Nobody Is Looking After Mary. And Here's Why.

Series note: This series examines how decisions are actually made — not to excuse outcomes, but to understand them accurately.

By Aiden Garrison

Nobody is looking after Mary.

She's 75. Widowed. No children. She slipped in the shower, broke her hip, and was medically cleared for discharge weeks ago.

She's still in a hospital bed at $2,000 a day.

Last week I wrote about Mary. The response showed how many people recognise her story in a ward, in their family, or in their own fears for the future.

What I didn't fully explain is why this keeps happening. Not the familiar federal-state blame game. The deeper reason.

There is a sincere belief, held by decent people, that private enterprise has no legitimate role in human services. That any need for return on capital inevitably turns the frail and the forgotten into profit centres.

This view was forged in real failures — privatisations that stripped services to the bone, extracted value upward, and left the most vulnerable with less. It is not cynicism. It is principle.

But principles have consequences.

Because of it, public-private partnerships that could deliver supported living placements — the very thing Mary needs — are blocked, delayed, or strangled in red tape. The ideology meant to protect the vulnerable instead traps them in the most expensive, least suitable place possible: an acute hospital bed. All to avoid the contamination of profit.

Mary pays $2,000 a day for someone else's ideological purity.

The state pays $2,000 a day to avoid a model that might cost $300.

I'm not here to offer a white paper or a list of demands. This is an introduction to a problem, to a pattern, and to a question I intend to spend the next several months trying to answer properly.
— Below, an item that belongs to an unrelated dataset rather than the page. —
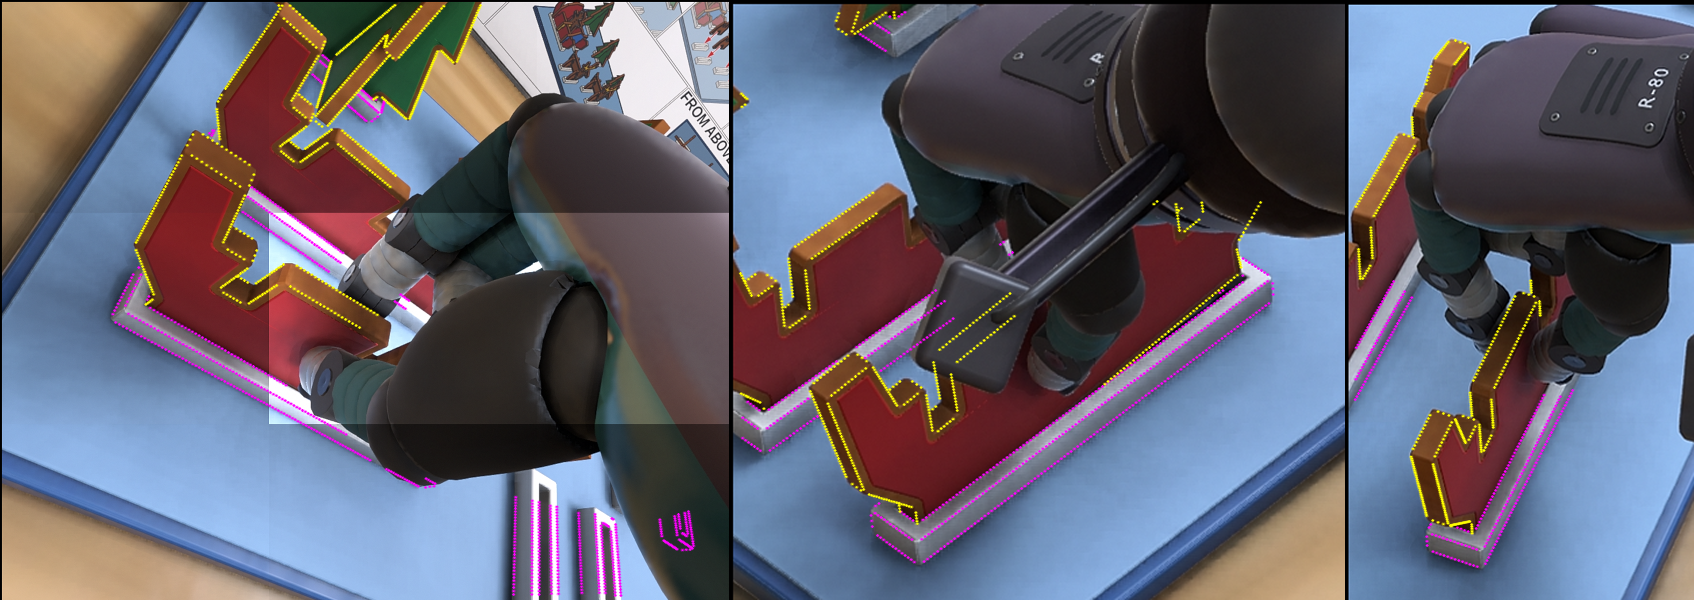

Because this pattern is not uniquely Australian. Other countries have found workable balances public accountability paired with private capacity, rather than locked in opposition.

The Netherlands has built supported living infrastructure that would astonish most Australians. Argentina developed resilient community models under brutal fiscal constraints. Hong Kong has pragmatically blended state responsibility with private delivery in ways that are genuinely instructive.

I intend to go and speak to the people who designed those systems. Not to import them wholesale. But to understand what they got right, what they got wrong, and what Australia could realistically adopt.

That work will take time. It won't start tomorrow.

But it starts here.

Because Mary is still in that hospital bed. Every extra day costs the taxpayer more than a month's salary while she loses muscle, dignity, and time.

The least I can do is find out whether someone, somewhere, has already figured out how to help her.